My own opportunities have never been on as grand a scale as those of Boethius, and I sincerely doubt I would ever actually want them to be. I was never made to be esteemed, and I was never made to be important. Nature, I suspect, had something different in mind. Yet I always had the love of family, I had the wide world shown to me when I was still very young, and I was constantly given every possible chance to follow my heart. I was encouraged when I was down, tolerated when I was stubborn.

In the midst of this, deeply painful things did indeed occur. I confronted loneliness, rejection, and betrayal, not in the big things, but in the small, everyday things. I felt dismayed, and I allowed it to degrade into a lifetime in the company of the Black Dog. The sickness in my soul became a sickness in my body. I cried, I thrashed about, and I did desperate things.

Throughout it all, however, life had already given me so much, even as I too often looked the other way. It wasn’t just the memory of past blessings that could give me comfort, but the fact that all those past blessings were the very means for me order and rule myself now.

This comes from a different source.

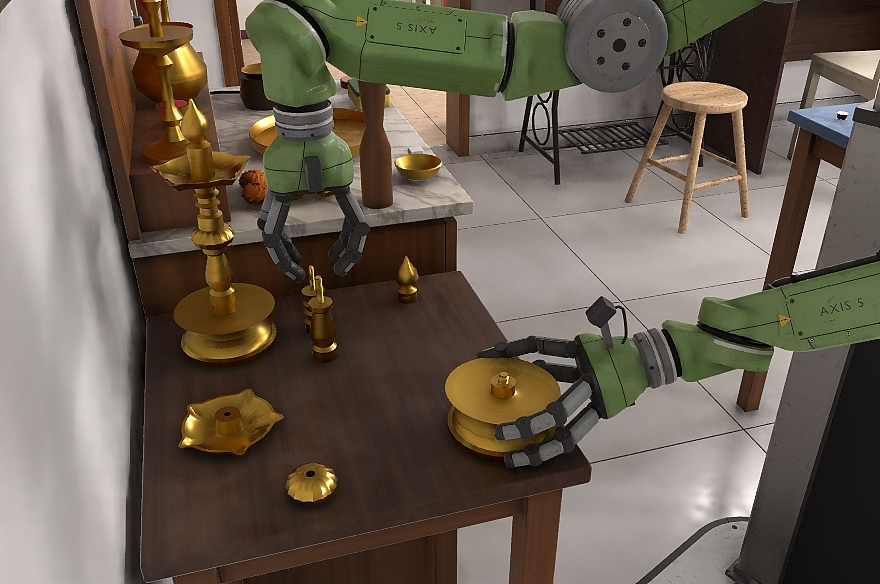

Symmachus had given Boethius access to the greatest wisdom of the world. My own family had done no less. It wasn’t gone now, just because other things had gone wrong. It was needed all the more now, precisely because other things had gone wrong. A legacy will only be as good as we continue to make use of it.

It may not be the same now as it was then, but everything from then can make the now more possible to bear.

Shadowlands, a semi-fictionalized account of the later life of C.S Lewis, has long been one of my favorite films. I always remember these lines:

Why love, if losing hurts so much? I have no answers anymore, only the life I have lived. Twice in that life I've been given the choice, as a boy and as a man. The boy chose safety, the man chooses suffering. The pain now is part of the happiness then. That's the deal.